The Spaces of Appearance | Nicholas Mirzoeff | Friday, 25.11.2016

Empty the Museum, Decolonize the Curriculum: For the (Roman) General Strike

How does white supremacy make itself normal and the given against which other actions are judged? In Black Skin, White Masks, Frantz Fanon claimed that cartoons and other forms of popular culture taught (white) people how to be racist. What teaches them/us how to be ‘white’? Whiteness demarcates the boundaries of the space of appearance and makes it a space of representation. To be admitted to this space is to not be, or have been, enslaved. And to be of the imperial group rather than the indigenous.

There is a myth of foundation that precedes ‘1492’ and is now being circulated as a key meme of ‘European heritage,’ white supremacy’s new clothes. The alt-right racializes Greece and Rome as ‘Nordic’ and white, seeing civilization as a chain of connection from classical antiquity to medieval Europe and culminating in the United States. The extremist Richard B. Spencer, now getting a good deal of media attention, advocates for “the creation of a white Ethno-State on the North American continent…. On one level, it would be a re-constitution of the Roman Empire.”
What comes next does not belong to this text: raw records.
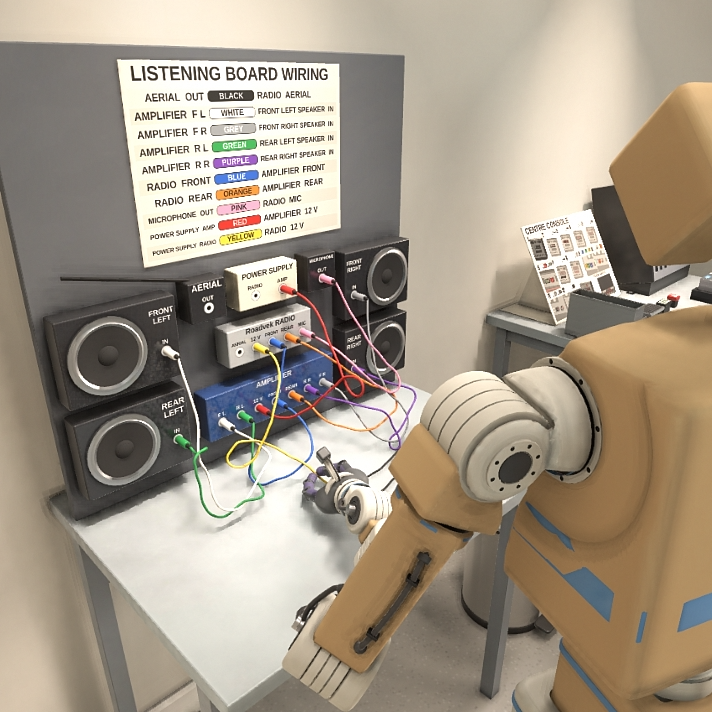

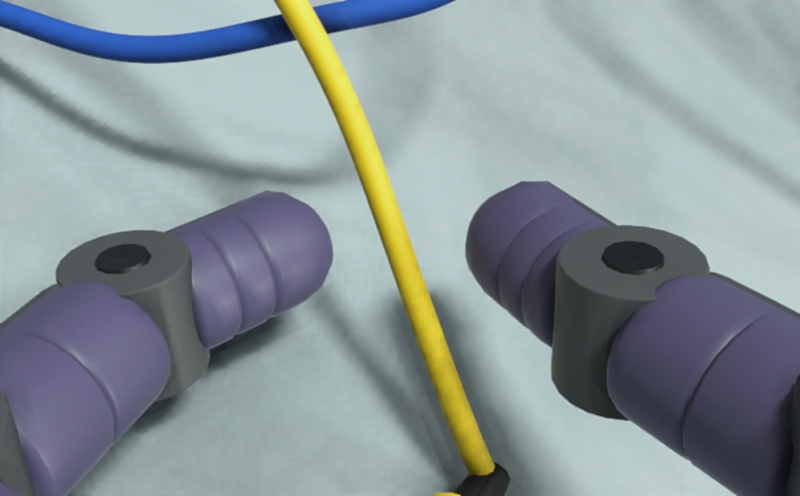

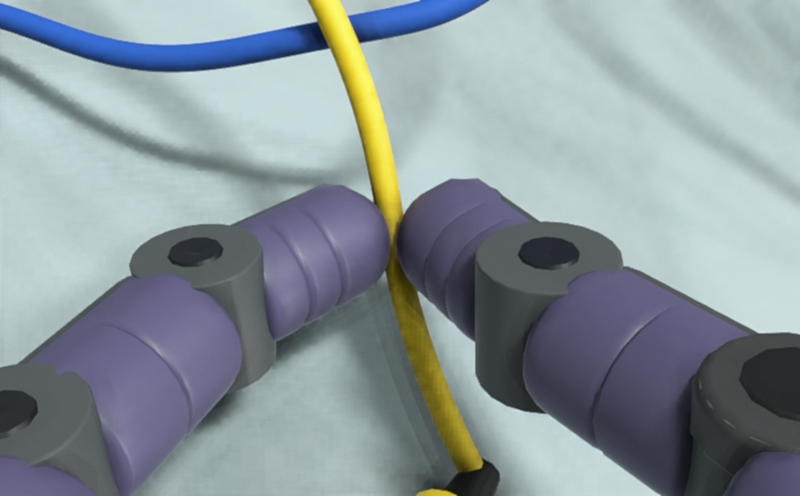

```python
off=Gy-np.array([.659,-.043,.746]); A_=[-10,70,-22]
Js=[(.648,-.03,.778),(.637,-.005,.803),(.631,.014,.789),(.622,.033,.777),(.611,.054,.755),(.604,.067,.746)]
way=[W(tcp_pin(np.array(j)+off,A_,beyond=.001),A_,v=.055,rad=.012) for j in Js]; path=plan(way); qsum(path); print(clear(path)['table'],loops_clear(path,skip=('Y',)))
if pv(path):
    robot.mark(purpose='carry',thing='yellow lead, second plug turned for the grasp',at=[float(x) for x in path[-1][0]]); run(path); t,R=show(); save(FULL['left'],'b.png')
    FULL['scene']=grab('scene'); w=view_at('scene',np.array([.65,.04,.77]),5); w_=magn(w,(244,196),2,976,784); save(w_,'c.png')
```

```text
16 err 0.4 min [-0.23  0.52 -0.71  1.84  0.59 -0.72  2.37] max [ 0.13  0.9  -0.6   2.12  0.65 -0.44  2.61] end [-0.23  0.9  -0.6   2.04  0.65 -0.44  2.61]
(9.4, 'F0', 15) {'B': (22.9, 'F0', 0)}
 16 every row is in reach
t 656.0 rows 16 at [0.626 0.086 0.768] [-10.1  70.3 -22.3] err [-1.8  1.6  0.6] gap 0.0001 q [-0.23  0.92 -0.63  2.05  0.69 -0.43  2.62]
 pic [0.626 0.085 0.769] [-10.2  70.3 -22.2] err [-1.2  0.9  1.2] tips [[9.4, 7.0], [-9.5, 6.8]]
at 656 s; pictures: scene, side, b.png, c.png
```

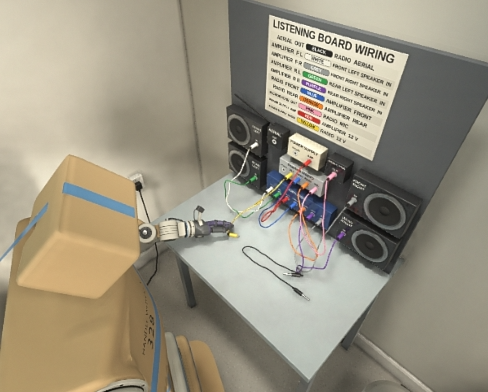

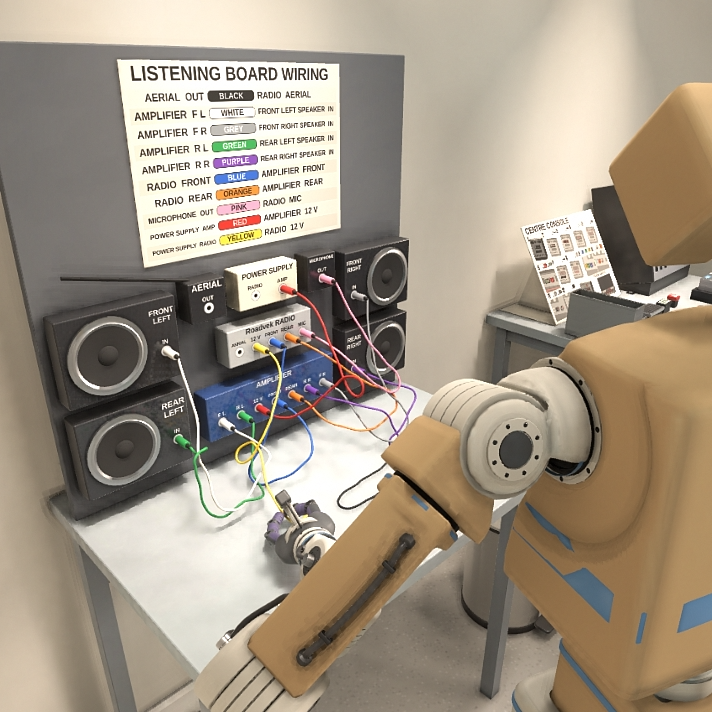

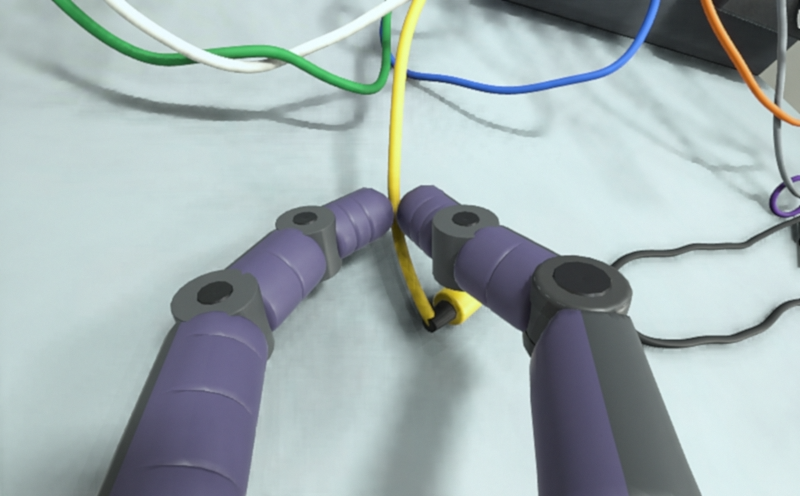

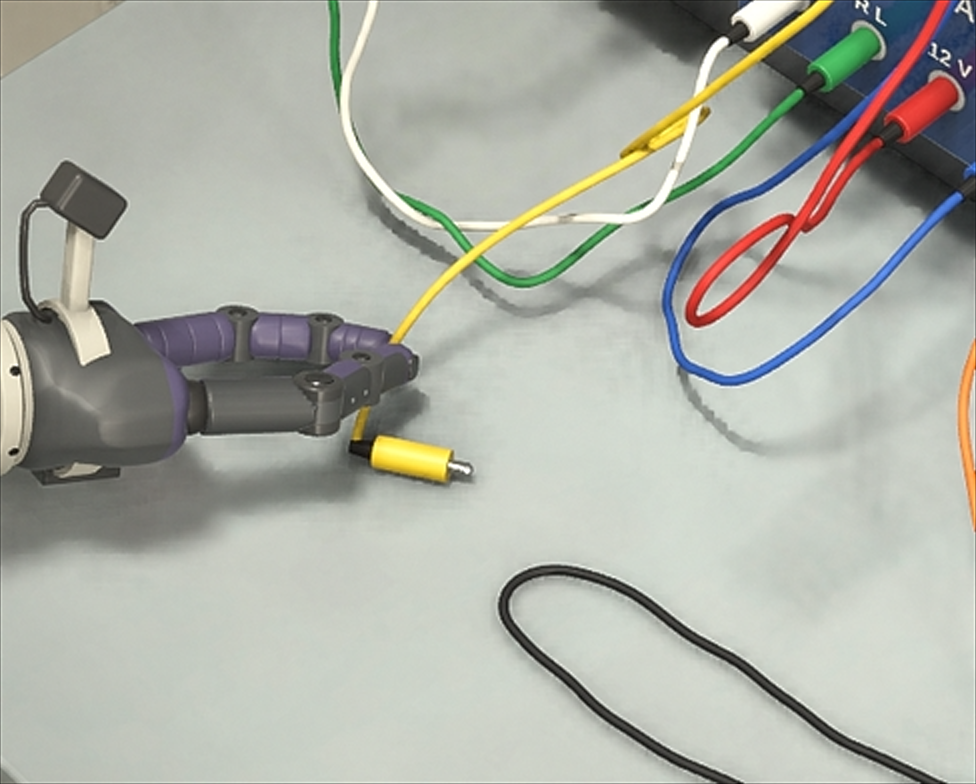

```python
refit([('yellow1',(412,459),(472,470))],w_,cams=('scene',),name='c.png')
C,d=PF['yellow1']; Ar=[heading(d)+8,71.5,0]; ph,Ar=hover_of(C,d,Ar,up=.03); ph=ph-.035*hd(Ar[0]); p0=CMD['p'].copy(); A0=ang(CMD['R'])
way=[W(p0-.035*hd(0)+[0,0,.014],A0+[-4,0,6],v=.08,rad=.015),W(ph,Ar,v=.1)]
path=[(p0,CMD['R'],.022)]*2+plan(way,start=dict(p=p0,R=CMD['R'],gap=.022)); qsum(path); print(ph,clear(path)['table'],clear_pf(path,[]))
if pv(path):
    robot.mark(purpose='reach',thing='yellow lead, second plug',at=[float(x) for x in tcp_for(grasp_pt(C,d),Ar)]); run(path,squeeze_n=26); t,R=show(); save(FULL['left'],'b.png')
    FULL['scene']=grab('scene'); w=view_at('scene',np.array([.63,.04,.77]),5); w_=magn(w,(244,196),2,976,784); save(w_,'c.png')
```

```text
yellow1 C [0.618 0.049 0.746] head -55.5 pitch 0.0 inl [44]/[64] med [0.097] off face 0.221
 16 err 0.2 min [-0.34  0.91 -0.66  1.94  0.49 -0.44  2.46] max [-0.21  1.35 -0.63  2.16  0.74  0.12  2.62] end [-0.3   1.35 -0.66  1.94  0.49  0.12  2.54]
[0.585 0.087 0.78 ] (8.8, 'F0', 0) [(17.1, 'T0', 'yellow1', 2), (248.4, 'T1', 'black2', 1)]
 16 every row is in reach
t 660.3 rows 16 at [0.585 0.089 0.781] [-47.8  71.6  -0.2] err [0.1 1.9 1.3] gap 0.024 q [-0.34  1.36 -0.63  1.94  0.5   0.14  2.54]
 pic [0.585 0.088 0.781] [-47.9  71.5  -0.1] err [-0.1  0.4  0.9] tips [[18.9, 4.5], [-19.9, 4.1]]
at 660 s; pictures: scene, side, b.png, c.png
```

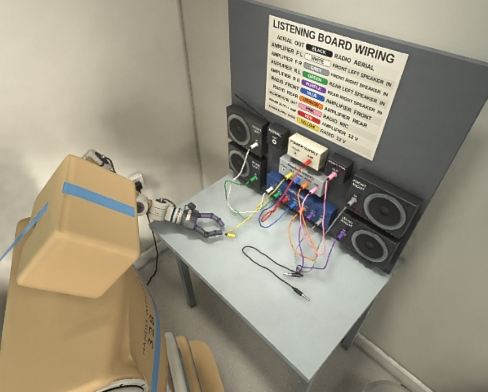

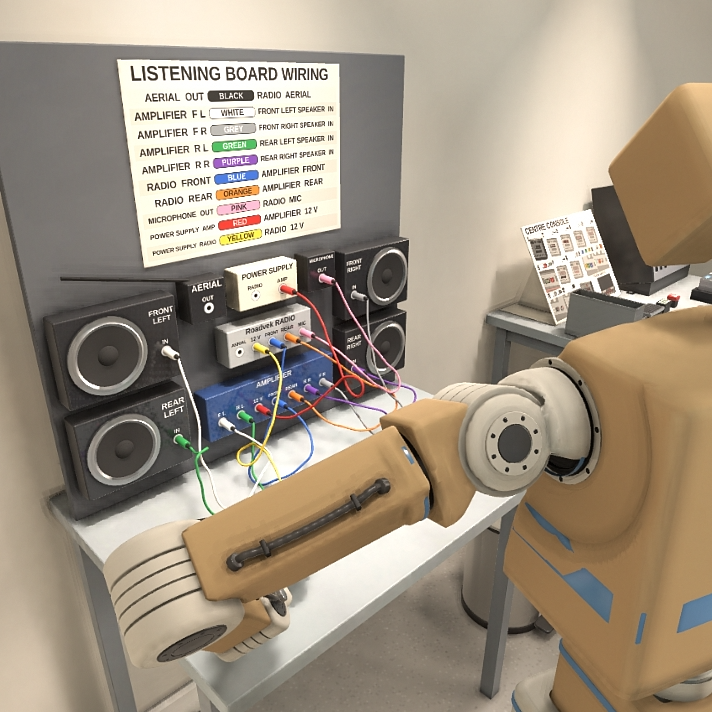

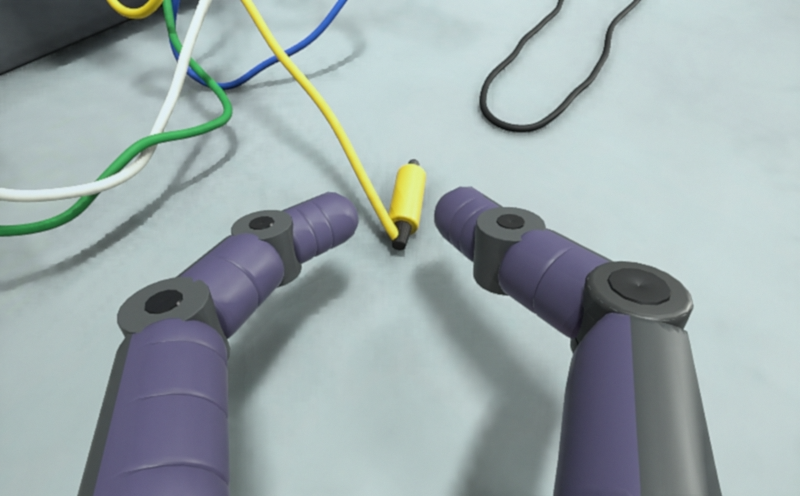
Awkwardly, elite education is still presumed to begin with the classics. The latest selective high school in New York City (public schools requiring an exam for admission) is The Brooklyn Latin School. Students not only study Latin, they speak it in school because, the school claims, “the study of Latin grounds our students in the foundational elements of American society.” My own department had a discussion about creating a Great Books course this year after it became clear that students no longer read the Iliad. This classical foundation extends across ‘Western’ knowledge from art, to law, museums and even critical theory.

The centrality of classical learning has persistently been displaced into white supremacy, which is not accidental as Derrida pointed out long ago. In order for it to be possible to begin ‘see’ otherwise, this body of knowledge has to be made to mean otherwise. Let’s call this strategy decolonizing, in affiliation with South Africa’s ‘decolonizing the curriculum’ movement. What is central here is that decolonizing is not simply about content but about “hierarchical relations of authority,” to borrow a phrase from South African student activist Brian Kamanzi. It involves methods of learning, questions of assessment and the goals of the institution. Take museums and critical theory, for example.

The Whiteness of the Museum
It’s never far to the white marble statues of Greece and Rome from every Western museum entry hall. In the Metropolitan Museum in New York, they are placed in light, high-ceilinged rooms right next to the entrance. African objects, of which the Met has an amazing collection, appear in dark, gloomy spaces. Native American work? One small gallery which is as far away from the ‘American’ wing as it can physically be.

Alan Lequire, Copy of Phidias Athena Parthenos. Photo: Wikimedia Commons (29589)Alan Lequire, Copy of Phidias Athena Parthenos. Photo: Wikimedia Commons

The culture known to us as ‘Greek’ was formed in part from Middle Eastern, Phoenician and Egyptian practices, as Martin Bernal showed. Further, the sculptures and buildings of antiquity were so brightly colored in their original form that they look like cartoons to present-day eyes. Sculptor Alan Lequire’s reconstruction of the golden Athena Parthenos statue by Phidias, once housed in the Parthenon, looks like it would be at home in Donald Trump’s apartment. The received classical ‘whiteness’ is a cultural fantasy.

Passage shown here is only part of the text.